そう思って作った自分の弱さや小ささを表に出した作品が意外な強さを持ち他者の共感を得た経験から、物事に潜む逆説性を確信するようになりました。普段私は自然のものに強く惹かれると同時に、ものすごく人工的なものにも心を動かされます。美しい朝日にも感動するけれど遊園地の作り物にも感心してしまいますし、山登りが好きだけれど山で食べるカップラーメンも大好きです。人間の中身の形を作ろうとしながら中は空洞だったり、環境を心配しながらプラスチックを使ったり。矛盾に満ちています。けれど、一つのことを志向するとき、ヒトは往々にして反対側を忘れがちです。

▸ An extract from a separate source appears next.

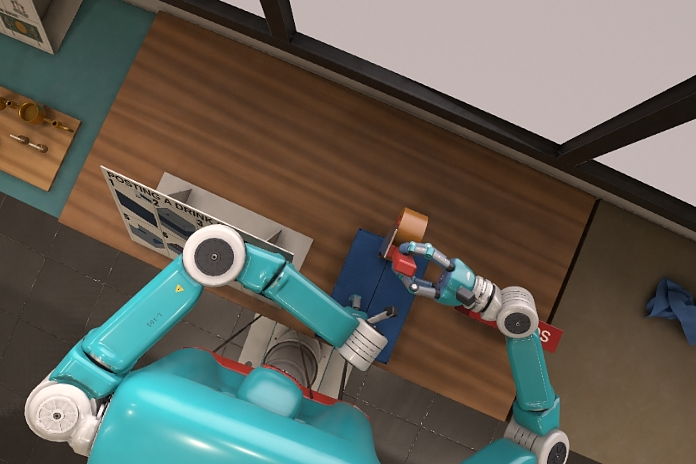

デジタル社会が進んで、簡単、便利、時短で出来るものが増え、巷にあふれる製品は除菌抗菌で清潔になり、安全安心をうたう品物も増えました。ほとんど反対側を忘れかけているようですが、反対側が存在しなくなることが本当に良いのか、作品を作りながら考えます。
この地域に残る築100年を超す建物は、たくさんの人間を見守ってきました。そこを少し変わった形の人たちがしばし間借りします。その様子を簡単、便利、時短ではなかった時代の建物や街並みとともに楽しんでいただけたら嬉しいです。